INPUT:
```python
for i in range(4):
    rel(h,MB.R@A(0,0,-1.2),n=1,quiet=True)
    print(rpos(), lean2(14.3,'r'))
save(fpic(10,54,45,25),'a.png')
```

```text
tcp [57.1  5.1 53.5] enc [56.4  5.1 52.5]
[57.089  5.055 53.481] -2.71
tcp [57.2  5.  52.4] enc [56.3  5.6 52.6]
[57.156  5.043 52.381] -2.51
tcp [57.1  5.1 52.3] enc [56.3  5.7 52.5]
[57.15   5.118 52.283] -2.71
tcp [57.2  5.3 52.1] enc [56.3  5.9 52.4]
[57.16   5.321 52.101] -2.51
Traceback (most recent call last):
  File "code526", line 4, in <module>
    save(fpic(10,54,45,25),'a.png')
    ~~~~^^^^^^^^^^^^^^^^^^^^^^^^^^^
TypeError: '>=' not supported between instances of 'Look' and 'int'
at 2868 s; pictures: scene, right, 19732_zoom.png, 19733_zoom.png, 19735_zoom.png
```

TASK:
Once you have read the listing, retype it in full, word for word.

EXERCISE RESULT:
```python
for i in range(4):
    rel(h,MB.R@A(0,0,-1.2),n=1,quiet=True)
    print(rpos(), lean2(14.3,'r'))
save(fpic(10,54,45,25),'a.png')
```

```text
tcp [57.1  5.1 53.5] enc [56.4  5.1 52.5]
[57.089  5.055 53.481] -2.71
tcp [57.2  5.  52.4] enc [56.3  5.6 52.6]
[57.156  5.043 52.381] -2.51
tcp [57.1  5.1 52.3] enc [56.3  5.7 52.5]
[57.15   5.118 52.283] -2.71
tcp [57.2  5.3 52.1] enc [56.3  5.9 52.4]
[57.16   5.321 52.101] -2.51
Traceback (most recent call last):
  File "code526", line 4, in <module>
    save(fpic(10,54,45,25),'a.png')
    ~~~~^^^^^^^^^^^^^^^^^^^^^^^^^^^
TypeError: '>=' not supported between instances of 'Look' and 'int'
at 2868 s; pictures: scene, right, 19732_zoom.png, 19733_zoom.png, 19735_zoom.png
```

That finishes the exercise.